It’s Ocean’s Eleven on an arcade mach-ine. It’s Hitman played from Pac-Man’s perspective. Ever since Andy Schatz sent an early build of Monaco our way, we’ve been gathering ’round a PC for a weekly game of robbers-and-robbers. Monaco’s colorful, abstracted design belies its challenge and payoff: pulling off the crime of the decade, again and again.

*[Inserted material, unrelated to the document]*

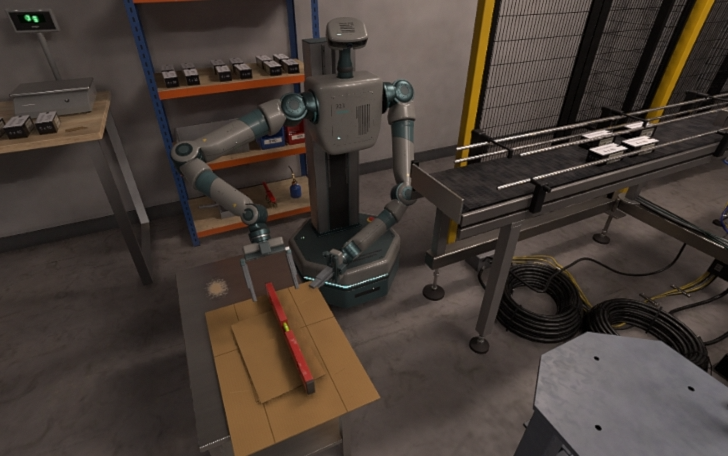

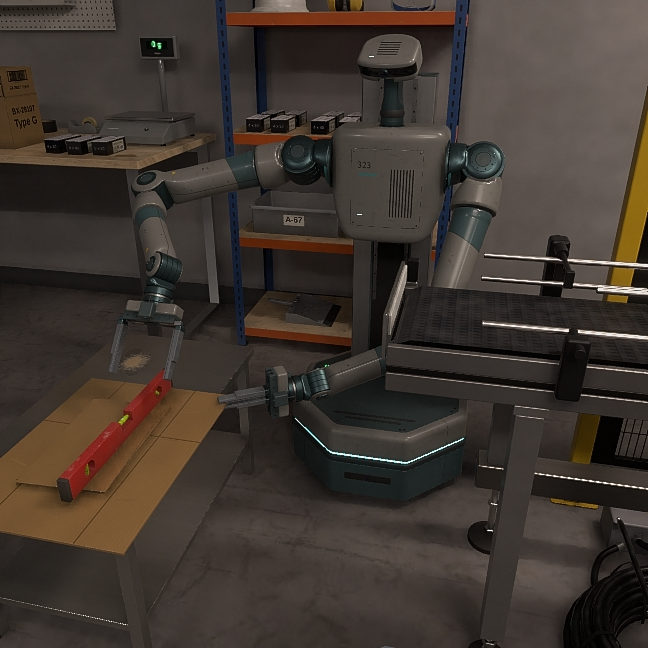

It’ll be playable online, but one of the coups of the design is the shoulder-to-shoulder socializing that arises from the shared, top-down point-of-view you have of the upscale locales you’re infiltrating. It encourages class-based teamwork; having your Hacker deploy a spy camera to monitor guard patrols in the lobby, then sneaking your Cleaner to chloroform a sentry while a Prowler uses adrenaline to sprint in and grab your objective: X-rated blackmail photos. EL
Red Orchestra 2: Heroes of Stalingrad
Release Date: Late Q1/Early Q2 - Developer: Tripwire Interactive- Publisher: Tripwire Interactive
URL: www.heroesofstalingrad.com
Why it's a winner? Uncompromisingly PC
A shot in the arm for the Call of Duty-fatigued, Red Orchestra 2 is Tripwire Interactive’s gunpowder-perfumed love letter to complexity. We don’t knock shooter-makers releasing their works on multiple platforms, but RO2 is already showing us what a multiplayer FPS can do when it’s locked-in exclusively for the PC: true-to-life ballistics that differentiates between whether my bullet tags an enemy in the liver or the shoulder, a first-person cover and weapon-bracing system and massive, 64-player battlefields that forego the boring bottlenecks we’re used
to in favor of intricate, varied avenues for shooting other men.
Of course, all that realism wouldn’t be worth the ash off Stalin’s cigar if it didn’t control comfortably. But that may be RO2’s greatest feat—building dazzling, detailed systems that reward precision, tactics and teamwork in a WWII setting, without any collateral damage to accessibility. EL
Diablo III
Release Date: TBD 2011 - Developer: Blizzard Entertainment - Publisher: Blizzard Entertainment
URL: www.diablo3.com
Why it's a winner? The ultimate lootable world.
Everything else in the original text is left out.